- Все верно, Дина Леонардовна. Восхищен! Прямо-таки наполеоновский талант обдумывать несколько дел одновременно.
- Так с богом, Ростислав Львович!
- А-а-а…
- А подачки вашим таможенным ребятам мы увеличим. Лишь бы они не наглели чрезмерно.
- Счастливо оставаться, Дина Леонардовна.
- И вам того же. То есть я хотела сказать: счастливого пути!
ТУРЕЦКИЙ И ДРУГИЕ
В аэропорту Шереметьево-1 Турецкого встречала машина из прокуратуры. Уютно устроившись в теплом салоне служебной "Волги", Александр сразу же достал мобильный телефон и принялся звонить своим сотрудникам.
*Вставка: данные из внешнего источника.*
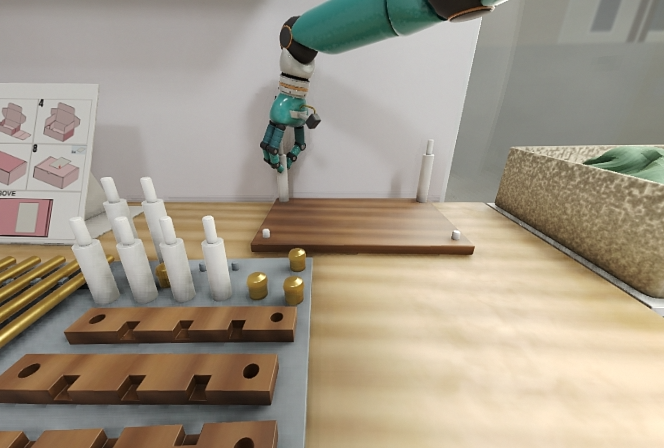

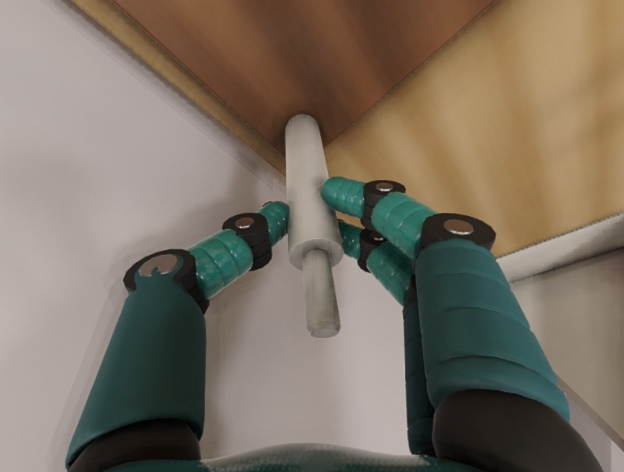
- Славка! Да, привет. Вернулся. Все в порядке. Да, с пользой. Ну вечером расскажу. Да, буду у себя.
- Алло, Галочка, здравствуй, это Турецкий. Спасибо. Да, нормально долетел. Ну что? Удалось что-то узнать? Ага… Так-так. Очень хорошо. Да. Буду у себя. О-кей, все доложишь. Пока.
- Илья Петрович? Турецкий на проводе. Что слышно по нашему делу? Да. Да, все понял. Очень хорошо, жду с докладом.
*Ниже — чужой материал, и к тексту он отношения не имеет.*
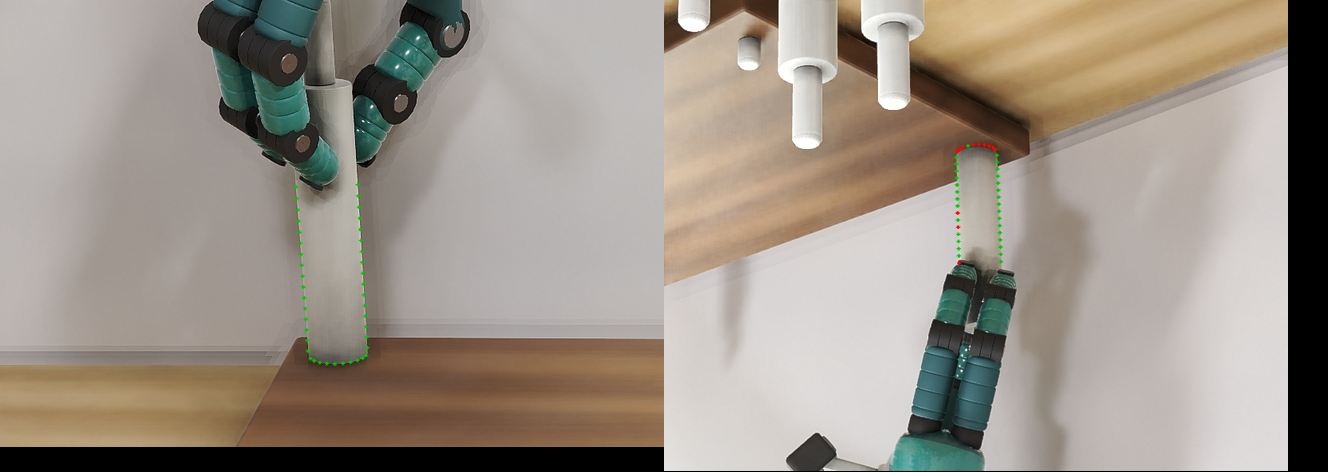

Дошла очередь и до супруги:
- Разрешите поговорить с Ириной Генриховной? Кто спрашивает? Это из милиции. То есть из этой, как ее… из прокуратуры. Да, дорогая. Прилетел, да. Нет, к обеду не жди. Напрасно старушка ждет сына домой. Что-что? Очень связь плохая. Ах, за старушку мне еще вломишь? Ну хорошо, я дома реабилитируюсь, а то я что-то соскучился. Кто кобель? Так, гражданочка, эти слова будут занесены в протокол! Все, конец связи. Целую крепко, ваша Репка. К ужину буду.
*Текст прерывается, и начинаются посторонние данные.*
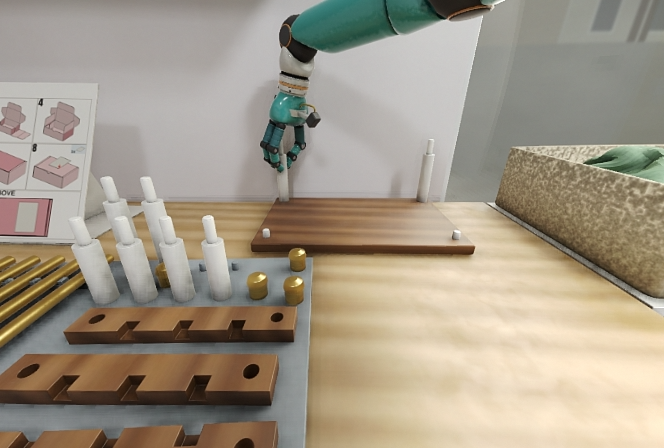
Добравшись до своего кабинета, Александр Борисович еще раз позвонил полковнику Малькову, с которым уже беседовал прежде, и вызвал его к себе.
- Илья Петрович, мне не терпится вас услышать. Итак? Что узнали?
Полковник Мальков почему-то коротко вздохнул, а затем улыбнулся:
- Узнал кое-что, Александр Борисович. Конкретно - биографию господина Вишневского, Ростислава Львовича, искусствоведа, эксперта, администратора и так далее.
- Рассказывайте.
- Ростислав Львович Вишневский родился в 1954 году…
- …в простой советской семье, - докончил Турецкий, доставая сигарету.
- Не совсем. Папа, Лев Владимирович, из дворян, в сталинские годы сидел. Вышел по амнистии пятьдесят третьего года фактически полуинвалидом и протянул на свободе очень недолго. Мать растила долгожданное и любимое чадо одна. А чадо оказалось своевольным и малопредсказуемым. С ранних лет оно выкидывало разнообразные фортели, которые в период отрочества находились уже на грани фола. Ну и, разумеется, вскоре засыпался на достаточно мелочной, но тем не менее предусмотренной соответствующей статьей фарцовке. Тут-то его и прибрали к своим ласковым, но могучим рукам гуманные и вездесущие органы.
- Ах вот как?
- Да, господин Вишневский служил в КГБ.
- Продолжайте, я вас слушаю очень внимательно. - Турецкий придвинулся к собеседнику. - Итак, подцепили на фарцовке?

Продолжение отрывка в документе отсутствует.